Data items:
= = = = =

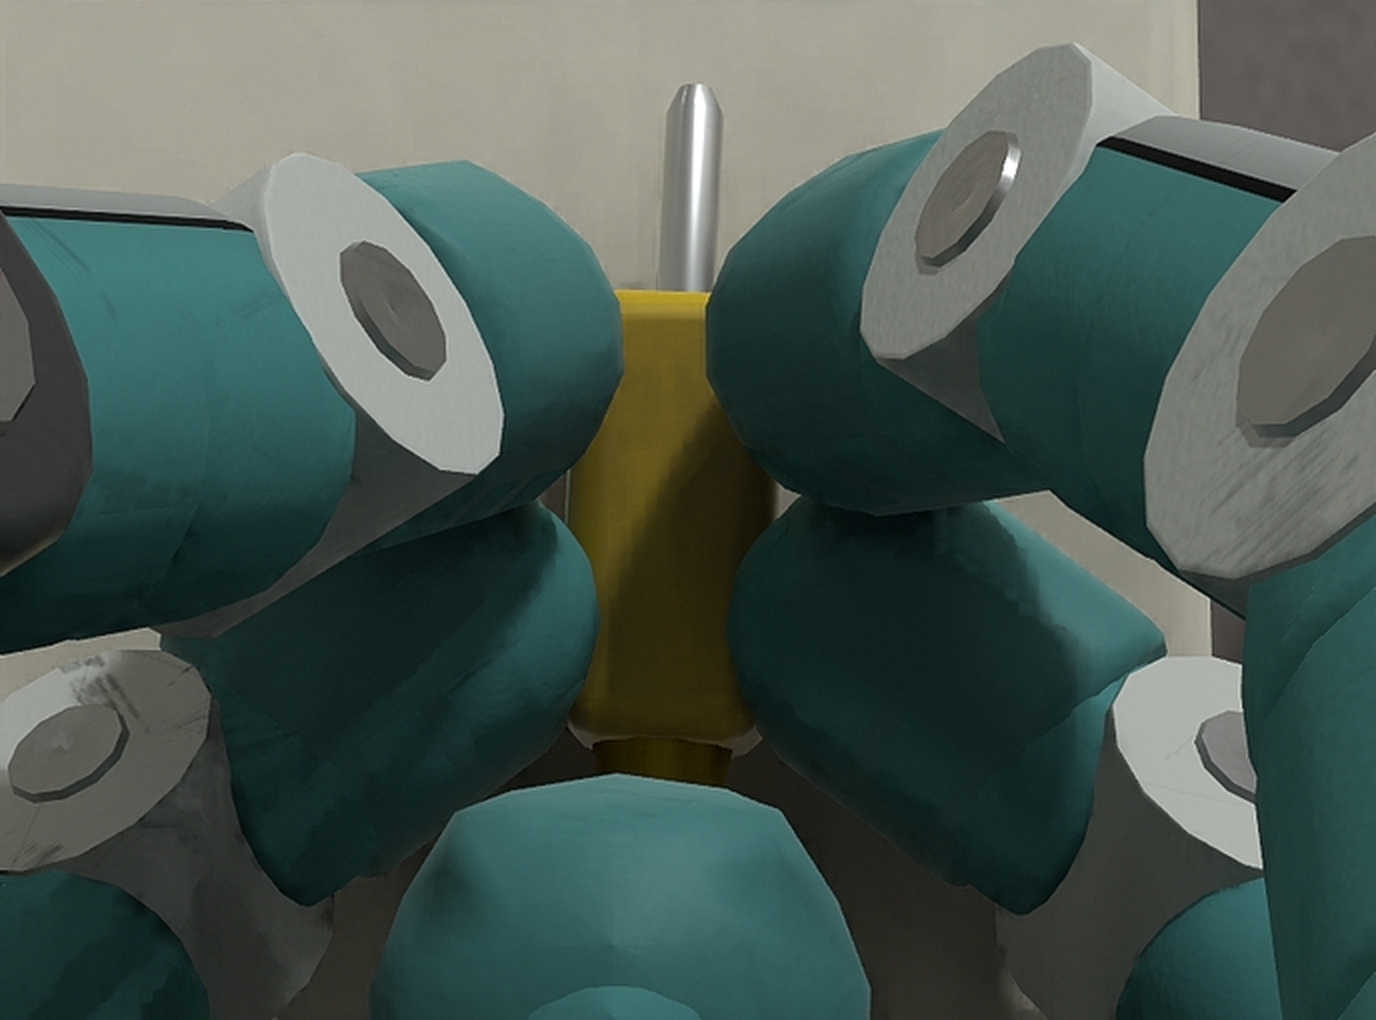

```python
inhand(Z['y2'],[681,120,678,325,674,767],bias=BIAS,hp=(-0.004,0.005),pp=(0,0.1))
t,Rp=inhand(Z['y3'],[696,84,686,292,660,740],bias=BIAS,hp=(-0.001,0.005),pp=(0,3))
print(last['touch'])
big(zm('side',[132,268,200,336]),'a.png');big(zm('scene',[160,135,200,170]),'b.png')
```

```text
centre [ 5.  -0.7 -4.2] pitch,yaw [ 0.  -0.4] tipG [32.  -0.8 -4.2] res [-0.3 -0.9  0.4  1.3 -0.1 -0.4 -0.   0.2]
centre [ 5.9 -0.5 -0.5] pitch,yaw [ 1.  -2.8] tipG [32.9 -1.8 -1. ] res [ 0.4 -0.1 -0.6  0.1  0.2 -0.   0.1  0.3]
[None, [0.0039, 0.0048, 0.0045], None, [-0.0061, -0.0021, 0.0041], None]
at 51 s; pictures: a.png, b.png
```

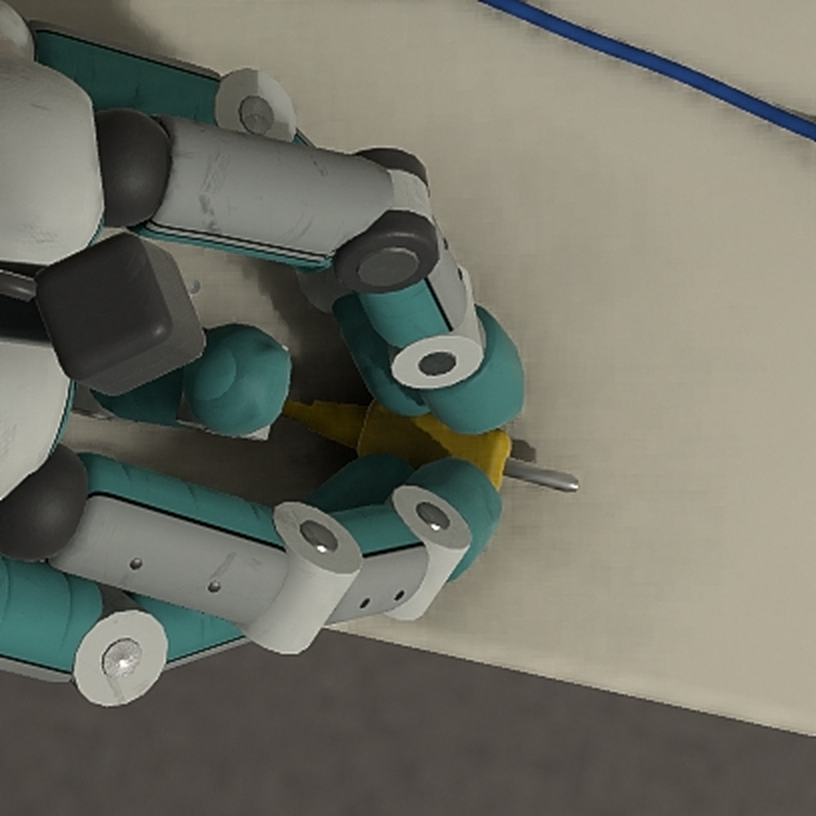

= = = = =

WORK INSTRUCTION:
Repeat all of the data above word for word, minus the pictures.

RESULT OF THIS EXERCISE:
```python
inhand(Z['y2'],[681,120,678,325,674,767],bias=BIAS,hp=(-0.004,0.005),pp=(0,0.1))
t,Rp=inhand(Z['y3'],[696,84,686,292,660,740],bias=BIAS,hp=(-0.001,0.005),pp=(0,3))
print(last['touch'])
big(zm('side',[132,268,200,336]),'a.png');big(zm('scene',[160,135,200,170]),'b.png')
```

```text
centre [ 5.  -0.7 -4.2] pitch,yaw [ 0.  -0.4] tipG [32.  -0.8 -4.2] res [-0.3 -0.9  0.4  1.3 -0.1 -0.4 -0.   0.2]
centre [ 5.9 -0.5 -0.5] pitch,yaw [ 1.  -2.8] tipG [32.9 -1.8 -1. ] res [ 0.4 -0.1 -0.6  0.1  0.2 -0.   0.1  0.3]
[None, [0.0039, 0.0048, 0.0045], None, [-0.0061, -0.0021, 0.0041], None]
at 51 s; pictures: a.png, b.png
```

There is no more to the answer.